There is a total of 17 muscles connected to the scapula, 11 of which originate from it, whereas 6 others have it as a point of insertion. The muscles that originate from the vertebral column and are inserted into the scapula are the: Trapezius, Levator scapulae, Rhomboid major and Rhomboid minor.

The Trapezius is inserted into the spine of the scapula, wheras the other 3 are inserted into its medial border, which helps them achieve their function the best. Two more muscles that are inserted into the scapula are the Serratus anterior and the Pectoralis minor.

The Serratus anterior is inserted to the whole length of the medial border of the scapula, anterior to the three other muscles mentioned above. This is because its point of origin is the anterior chest wall, so the muscle itself extends around the thoracic cage in order to reach its designated point of insertion.

Another muscle, the Pectoralis minor, comes from the anterior chest wall, to be inserted into the coracoid process of the scapula.

As for the muscles that originate from the scapula, they are inserted into the bones to which their actions are to be designated. So, of all the 11 muscles originating from the scapula, only the Omohyoid is inserted into the hyoid bone (Notice how the prefix of the name of the muscle indicates its point of origin -omo means scapula in Latin- whereas its suffix indicates its point of insertion).

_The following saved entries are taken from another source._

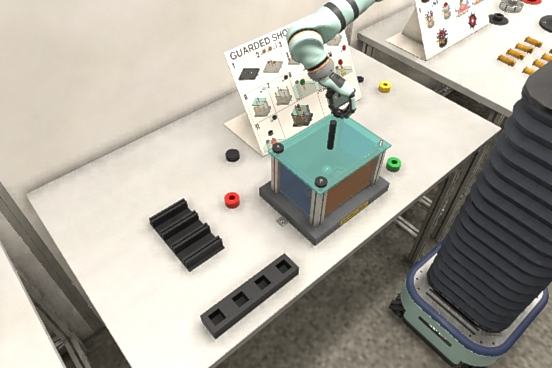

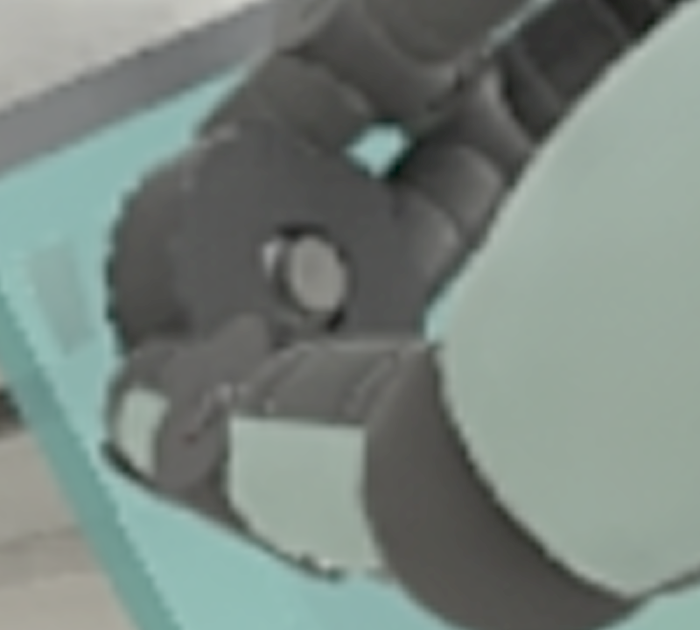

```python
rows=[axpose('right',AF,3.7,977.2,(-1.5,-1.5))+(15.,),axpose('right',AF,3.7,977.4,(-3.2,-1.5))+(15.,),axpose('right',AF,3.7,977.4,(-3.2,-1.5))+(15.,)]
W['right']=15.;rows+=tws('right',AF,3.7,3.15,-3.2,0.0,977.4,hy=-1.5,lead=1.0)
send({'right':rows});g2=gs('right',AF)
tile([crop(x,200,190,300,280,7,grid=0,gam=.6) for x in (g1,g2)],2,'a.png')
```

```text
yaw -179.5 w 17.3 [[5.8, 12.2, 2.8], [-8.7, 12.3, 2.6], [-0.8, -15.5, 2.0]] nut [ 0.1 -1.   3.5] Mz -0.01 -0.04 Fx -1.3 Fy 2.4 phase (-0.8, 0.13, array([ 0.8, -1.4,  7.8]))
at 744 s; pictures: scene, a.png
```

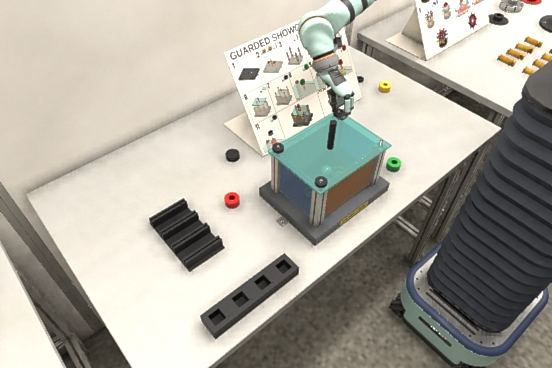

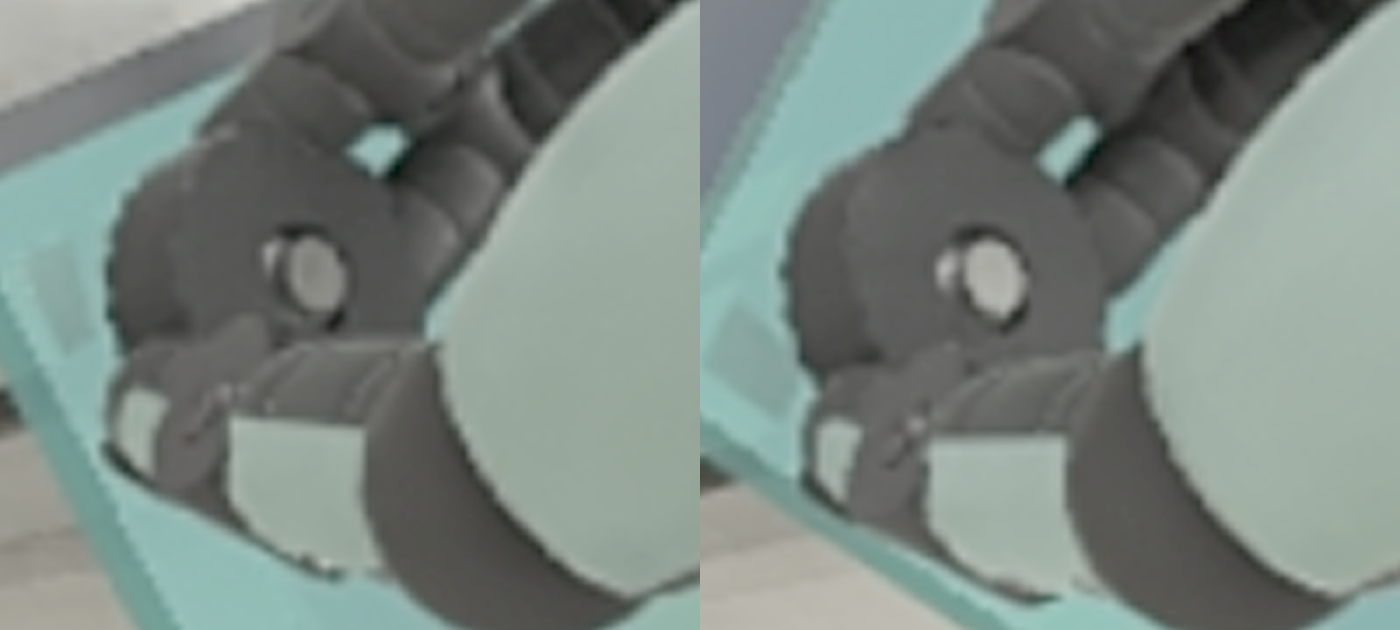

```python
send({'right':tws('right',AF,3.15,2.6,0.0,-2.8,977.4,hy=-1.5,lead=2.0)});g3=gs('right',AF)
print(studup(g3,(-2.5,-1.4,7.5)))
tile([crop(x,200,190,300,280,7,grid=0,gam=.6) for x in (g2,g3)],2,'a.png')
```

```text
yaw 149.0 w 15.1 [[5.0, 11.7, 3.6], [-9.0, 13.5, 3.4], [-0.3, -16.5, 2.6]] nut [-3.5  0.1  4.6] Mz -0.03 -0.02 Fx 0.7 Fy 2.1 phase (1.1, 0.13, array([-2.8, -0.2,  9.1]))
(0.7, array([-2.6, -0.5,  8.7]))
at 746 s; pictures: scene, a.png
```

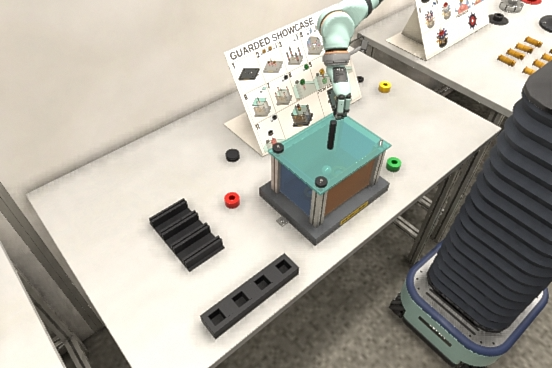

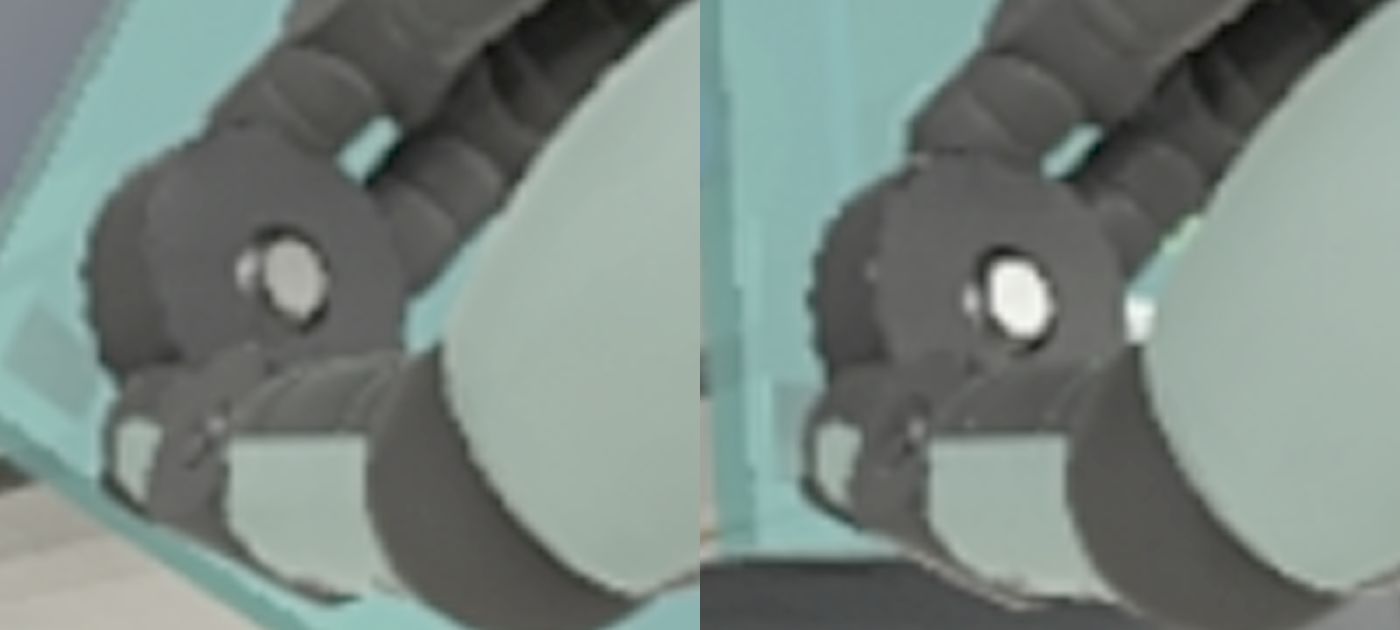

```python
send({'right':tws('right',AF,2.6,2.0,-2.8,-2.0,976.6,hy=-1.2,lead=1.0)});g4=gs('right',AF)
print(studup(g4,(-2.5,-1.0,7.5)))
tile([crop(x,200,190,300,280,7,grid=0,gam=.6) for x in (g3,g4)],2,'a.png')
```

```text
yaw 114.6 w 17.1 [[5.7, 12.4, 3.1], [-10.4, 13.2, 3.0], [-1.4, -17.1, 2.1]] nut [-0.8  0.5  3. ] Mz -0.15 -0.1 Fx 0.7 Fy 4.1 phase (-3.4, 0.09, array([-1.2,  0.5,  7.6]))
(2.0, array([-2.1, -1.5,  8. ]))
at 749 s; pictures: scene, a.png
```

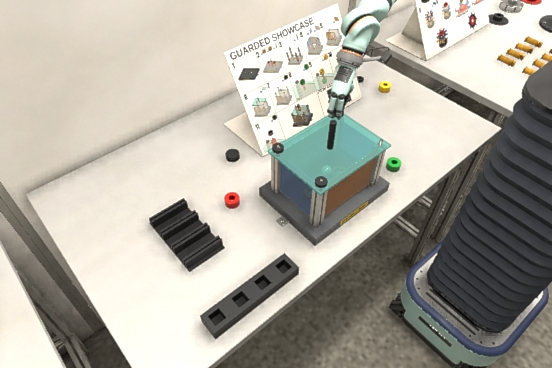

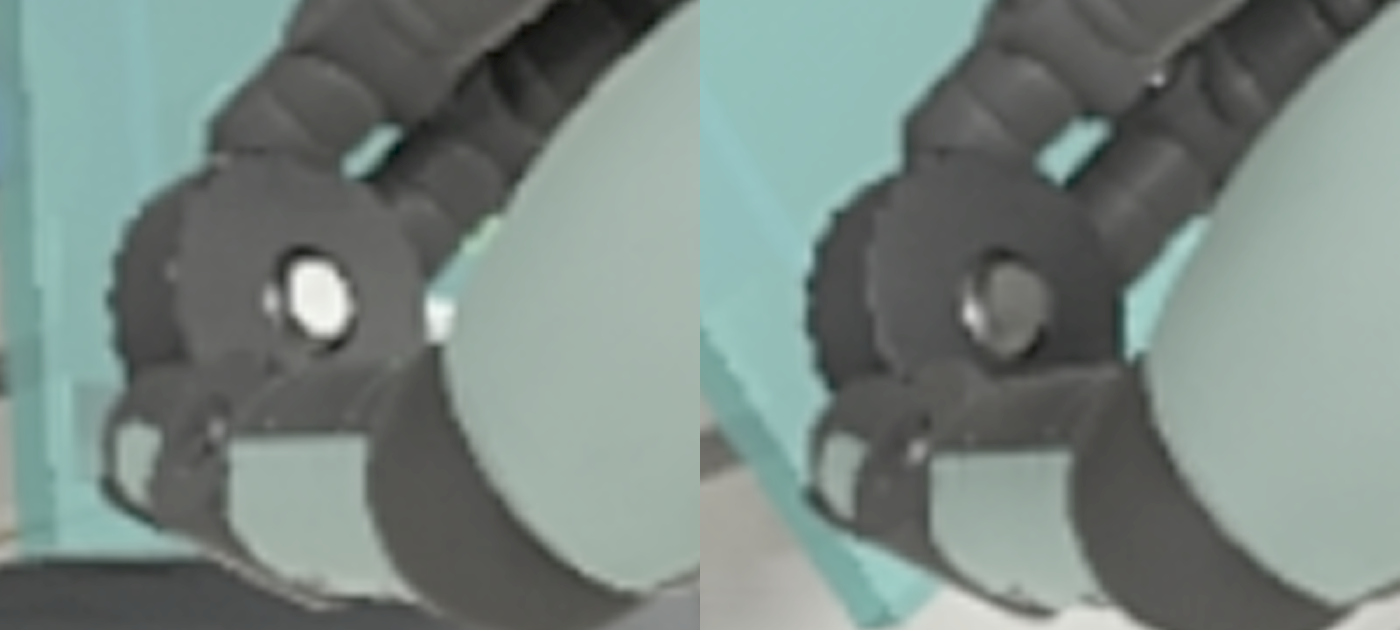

The other 10 muscles are all inserted into the humerus. This shows how the scapula is of an important role in the muscular function of the arm, as the muscles attached to the humerus connecting it to the scapula are capable of rotating, extending, abduction the arm as well as bringing about other types of movements.

Those muscles are the: Coracobrachialis, Triceps brachii (long head), Biceps brachii (short and long head), Subscapularis, Deltoid, Supraspinatous, Infraspinatous, Teres major, Teres minor and some few fibres from the Latissimus dorsi.

The Supraspinatous and Infraspinatous originate from the supraspinous and infraspinous fossae, respectively, while the Subscapularis originates from the subscapular fossa located on the other (anterior) side of the scapula. The Deltoid originates from both the scapula and the clavicle, so just like the Trapezius, it's attached to the spine of the scapula.

The Teres major, Teres minor and the long head of the Triceps brachii are attached to the lateral border of the scapula. Fibers from the Latissimus dorsi, a muscle that originates from the iliac crest and extends along the length of the vertebral column, ascending to the 7th thoracic vertebra, are attached to the inferior angle of the scapula.

The Coracobrachialis, along with the short head of the Biceps brachii, originate at the tip of the coracoid process. The long head of the Biceps originates from a point just a bit farther away from the point of attachment of its short head.

Thus it's seemingly obvious how the action of the muscles attached to the scapula is determined by their points of insertion or origin. Muscles inserted to the scapula act on it, moving it, whereas those originating from it act on parts to which they are inserted. This shows how the scapula plays an important role in movement.